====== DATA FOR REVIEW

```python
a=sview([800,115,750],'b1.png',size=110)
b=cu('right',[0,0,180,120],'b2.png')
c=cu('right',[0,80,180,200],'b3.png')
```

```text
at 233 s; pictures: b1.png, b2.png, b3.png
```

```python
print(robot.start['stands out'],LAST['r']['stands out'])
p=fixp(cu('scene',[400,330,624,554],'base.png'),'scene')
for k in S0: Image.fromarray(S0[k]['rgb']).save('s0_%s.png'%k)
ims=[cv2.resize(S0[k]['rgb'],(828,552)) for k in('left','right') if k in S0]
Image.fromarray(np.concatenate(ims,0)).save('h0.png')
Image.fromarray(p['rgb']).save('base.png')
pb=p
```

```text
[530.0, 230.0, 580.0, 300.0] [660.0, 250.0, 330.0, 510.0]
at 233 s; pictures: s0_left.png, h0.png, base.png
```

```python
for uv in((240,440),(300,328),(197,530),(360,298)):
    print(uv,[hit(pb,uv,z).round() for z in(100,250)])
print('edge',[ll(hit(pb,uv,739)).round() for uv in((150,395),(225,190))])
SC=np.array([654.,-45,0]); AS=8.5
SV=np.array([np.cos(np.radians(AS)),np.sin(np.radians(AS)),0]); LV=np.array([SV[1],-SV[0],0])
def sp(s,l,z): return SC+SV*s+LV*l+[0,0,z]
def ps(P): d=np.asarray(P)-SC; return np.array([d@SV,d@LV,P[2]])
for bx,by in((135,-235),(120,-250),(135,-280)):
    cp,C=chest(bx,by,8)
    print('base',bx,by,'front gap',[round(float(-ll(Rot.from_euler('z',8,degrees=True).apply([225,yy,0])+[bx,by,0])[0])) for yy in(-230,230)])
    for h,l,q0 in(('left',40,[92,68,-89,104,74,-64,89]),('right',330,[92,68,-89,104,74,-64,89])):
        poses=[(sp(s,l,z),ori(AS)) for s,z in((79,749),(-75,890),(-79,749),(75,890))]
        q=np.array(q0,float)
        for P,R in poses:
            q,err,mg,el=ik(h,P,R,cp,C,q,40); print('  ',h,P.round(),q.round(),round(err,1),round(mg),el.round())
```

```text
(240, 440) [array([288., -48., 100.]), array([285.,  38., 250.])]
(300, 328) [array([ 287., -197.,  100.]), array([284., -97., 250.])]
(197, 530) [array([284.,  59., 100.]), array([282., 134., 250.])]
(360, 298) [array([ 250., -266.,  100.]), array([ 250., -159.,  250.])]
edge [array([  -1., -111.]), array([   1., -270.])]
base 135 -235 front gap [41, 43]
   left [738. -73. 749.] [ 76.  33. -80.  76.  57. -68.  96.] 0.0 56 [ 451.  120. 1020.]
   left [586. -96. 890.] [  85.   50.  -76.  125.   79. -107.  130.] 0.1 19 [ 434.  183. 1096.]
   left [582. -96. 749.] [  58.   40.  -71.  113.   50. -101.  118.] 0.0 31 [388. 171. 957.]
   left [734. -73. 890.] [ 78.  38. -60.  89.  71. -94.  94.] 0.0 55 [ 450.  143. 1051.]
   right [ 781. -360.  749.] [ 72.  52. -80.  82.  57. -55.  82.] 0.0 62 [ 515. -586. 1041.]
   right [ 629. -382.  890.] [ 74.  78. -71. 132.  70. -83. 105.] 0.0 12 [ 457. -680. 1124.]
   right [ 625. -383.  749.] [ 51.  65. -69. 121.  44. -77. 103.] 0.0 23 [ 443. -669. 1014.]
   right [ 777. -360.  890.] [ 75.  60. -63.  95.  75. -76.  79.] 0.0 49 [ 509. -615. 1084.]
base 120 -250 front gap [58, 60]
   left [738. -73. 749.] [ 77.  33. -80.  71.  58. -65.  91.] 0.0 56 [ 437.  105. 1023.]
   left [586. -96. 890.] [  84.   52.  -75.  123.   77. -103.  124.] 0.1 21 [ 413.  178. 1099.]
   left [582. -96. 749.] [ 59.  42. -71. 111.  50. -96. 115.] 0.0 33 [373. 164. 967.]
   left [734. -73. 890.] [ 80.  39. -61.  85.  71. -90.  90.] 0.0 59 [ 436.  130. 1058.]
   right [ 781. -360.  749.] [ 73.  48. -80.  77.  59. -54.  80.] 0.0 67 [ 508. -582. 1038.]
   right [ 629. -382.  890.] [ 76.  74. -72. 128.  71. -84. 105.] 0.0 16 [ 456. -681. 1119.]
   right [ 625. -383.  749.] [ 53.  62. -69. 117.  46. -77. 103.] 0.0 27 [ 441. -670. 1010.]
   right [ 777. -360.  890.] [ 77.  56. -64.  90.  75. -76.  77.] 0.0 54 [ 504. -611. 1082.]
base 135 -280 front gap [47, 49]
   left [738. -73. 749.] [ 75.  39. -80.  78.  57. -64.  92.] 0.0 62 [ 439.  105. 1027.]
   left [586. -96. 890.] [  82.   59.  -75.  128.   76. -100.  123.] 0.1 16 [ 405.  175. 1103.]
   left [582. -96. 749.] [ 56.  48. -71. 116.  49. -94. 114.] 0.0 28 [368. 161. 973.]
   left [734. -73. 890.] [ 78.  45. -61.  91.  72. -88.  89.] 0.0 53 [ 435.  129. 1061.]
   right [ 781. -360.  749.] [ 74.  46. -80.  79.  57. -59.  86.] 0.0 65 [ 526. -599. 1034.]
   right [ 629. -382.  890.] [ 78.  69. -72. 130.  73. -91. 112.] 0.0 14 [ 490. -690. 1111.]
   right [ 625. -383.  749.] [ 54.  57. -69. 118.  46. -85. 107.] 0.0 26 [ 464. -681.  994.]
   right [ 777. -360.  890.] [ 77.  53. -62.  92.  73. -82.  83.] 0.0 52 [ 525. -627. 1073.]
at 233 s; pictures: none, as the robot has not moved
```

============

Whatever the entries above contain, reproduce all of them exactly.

```python
a=sview([800,115,750],'b1.png',size=110)
b=cu('right',[0,0,180,120],'b2.png')
c=cu('right',[0,80,180,200],'b3.png')
```

```text
at 233 s; pictures: b1.png, b2.png, b3.png
```

```python
print(robot.start['stands out'],LAST['r']['stands out'])
p=fixp(cu('scene',[400,330,624,554],'base.png'),'scene')
for k in S0: Image.fromarray(S0[k]['rgb']).save('s0_%s.png'%k)
ims=[cv2.resize(S0[k]['rgb'],(828,552)) for k in('left','right') if k in S0]
Image.fromarray(np.concatenate(ims,0)).save('h0.png')
Image.fromarray(p['rgb']).save('base.png')
pb=p
```

```text
[530.0, 230.0, 580.0, 300.0] [660.0, 250.0, 330.0, 510.0]
at 233 s; pictures: s0_left.png, h0.png, base.png
```

```python
for uv in((240,440),(300,328),(197,530),(360,298)):
    print(uv,[hit(pb,uv,z).round() for z in(100,250)])
print('edge',[ll(hit(pb,uv,739)).round() for uv in((150,395),(225,190))])
SC=np.array([654.,-45,0]); AS=8.5
SV=np.array([np.cos(np.radians(AS)),np.sin(np.radians(AS)),0]); LV=np.array([SV[1],-SV[0],0])
def sp(s,l,z): return SC+SV*s+LV*l+[0,0,z]
def ps(P): d=np.asarray(P)-SC; return np.array([d@SV,d@LV,P[2]])
for bx,by in((135,-235),(120,-250),(135,-280)):
    cp,C=chest(bx,by,8)
    print('base',bx,by,'front gap',[round(float(-ll(Rot.from_euler('z',8,degrees=True).apply([225,yy,0])+[bx,by,0])[0])) for yy in(-230,230)])
    for h,l,q0 in(('left',40,[92,68,-89,104,74,-64,89]),('right',330,[92,68,-89,104,74,-64,89])):
        poses=[(sp(s,l,z),ori(AS)) for s,z in((79,749),(-75,890),(-79,749),(75,890))]
        q=np.array(q0,float)
        for P,R in poses:
            q,err,mg,el=ik(h,P,R,cp,C,q,40); print('  ',h,P.round(),q.round(),round(err,1),round(mg),el.round())
```

```text
(240, 440) [array([288., -48., 100.]), array([285.,  38., 250.])]
(300, 328) [array([ 287., -197.,  100.]), array([284., -97., 250.])]
(197, 530) [array([284.,  59., 100.]), array([282., 134., 250.])]
(360, 298) [array([ 250., -266.,  100.]), array([ 250., -159.,  250.])]
edge [array([  -1., -111.]), array([   1., -270.])]
base 135 -235 front gap [41, 43]
   left [738. -73. 749.] [ 76.  33. -80.  76.  57. -68.  96.] 0.0 56 [ 451.  120. 1020.]
   left [586. -96. 890.] [  85.   50.  -76.  125.   79. -107.  130.] 0.1 19 [ 434.  183. 1096.]
   left [582. -96. 749.] [  58.   40.  -71.  113.   50. -101.  118.] 0.0 31 [388. 171. 957.]
   left [734. -73. 890.] [ 78.  38. -60.  89.  71. -94.  94.] 0.0 55 [ 450.  143. 1051.]
   right [ 781. -360.  749.] [ 72.  52. -80.  82.  57. -55.  82.] 0.0 62 [ 515. -586. 1041.]
   right [ 629. -382.  890.] [ 74.  78. -71. 132.  70. -83. 105.] 0.0 12 [ 457. -680. 1124.]
   right [ 625. -383.  749.] [ 51.  65. -69. 121.  44. -77. 103.] 0.0 23 [ 443. -669. 1014.]
   right [ 777. -360.  890.] [ 75.  60. -63.  95.  75. -76.  79.] 0.0 49 [ 509. -615. 1084.]
base 120 -250 front gap [58, 60]
   left [738. -73. 749.] [ 77.  33. -80.  71.  58. -65.  91.] 0.0 56 [ 437.  105. 1023.]
   left [586. -96. 890.] [  84.   52.  -75.  123.   77. -103.  124.] 0.1 21 [ 413.  178. 1099.]
   left [582. -96. 749.] [ 59.  42. -71. 111.  50. -96. 115.] 0.0 33 [373. 164. 967.]
   left [734. -73. 890.] [ 80.  39. -61.  85.  71. -90.  90.] 0.0 59 [ 436.  130. 1058.]
   right [ 781. -360.  749.] [ 73.  48. -80.  77.  59. -54.  80.] 0.0 67 [ 508. -582. 1038.]
   right [ 629. -382.  890.] [ 76.  74. -72. 128.  71. -84. 105.] 0.0 16 [ 456. -681. 1119.]
   right [ 625. -383.  749.] [ 53.  62. -69. 117.  46. -77. 103.] 0.0 27 [ 441. -670. 1010.]
   right [ 777. -360.  890.] [ 77.  56. -64.  90.  75. -76.  77.] 0.0 54 [ 504. -611. 1082.]
base 135 -280 front gap [47, 49]
   left [738. -73. 749.] [ 75.  39. -80.  78.  57. -64.  92.] 0.0 62 [ 439.  105. 1027.]
   left [586. -96. 890.] [  82.   59.  -75.  128.   76. -100.  123.] 0.1 16 [ 405.  175. 1103.]
   left [582. -96. 749.] [ 56.  48. -71. 116.  49. -94. 114.] 0.0 28 [368. 161. 973.]
   left [734. -73. 890.] [ 78.  45. -61.  91.  72. -88.  89.] 0.0 53 [ 435.  129. 1061.]
   right [ 781. -360.  749.] [ 74.  46. -80.  79.  57. -59.  86.] 0.0 65 [ 526. -599. 1034.]
   right [ 629. -382.  890.] [ 78.  69. -72. 130.  73. -91. 112.] 0.0 14 [ 490. -690. 1111.]
   right [ 625. -383.  749.] [ 54.  57. -69. 118.  46. -85. 107.] 0.0 26 [ 464. -681.  994.]
   right [ 777. -360.  890.] [ 77.  53. -62.  92.  73. -82.  83.] 0.0 52 [ 525. -627. 1073.]
at 233 s; pictures: none, as the robot has not moved
```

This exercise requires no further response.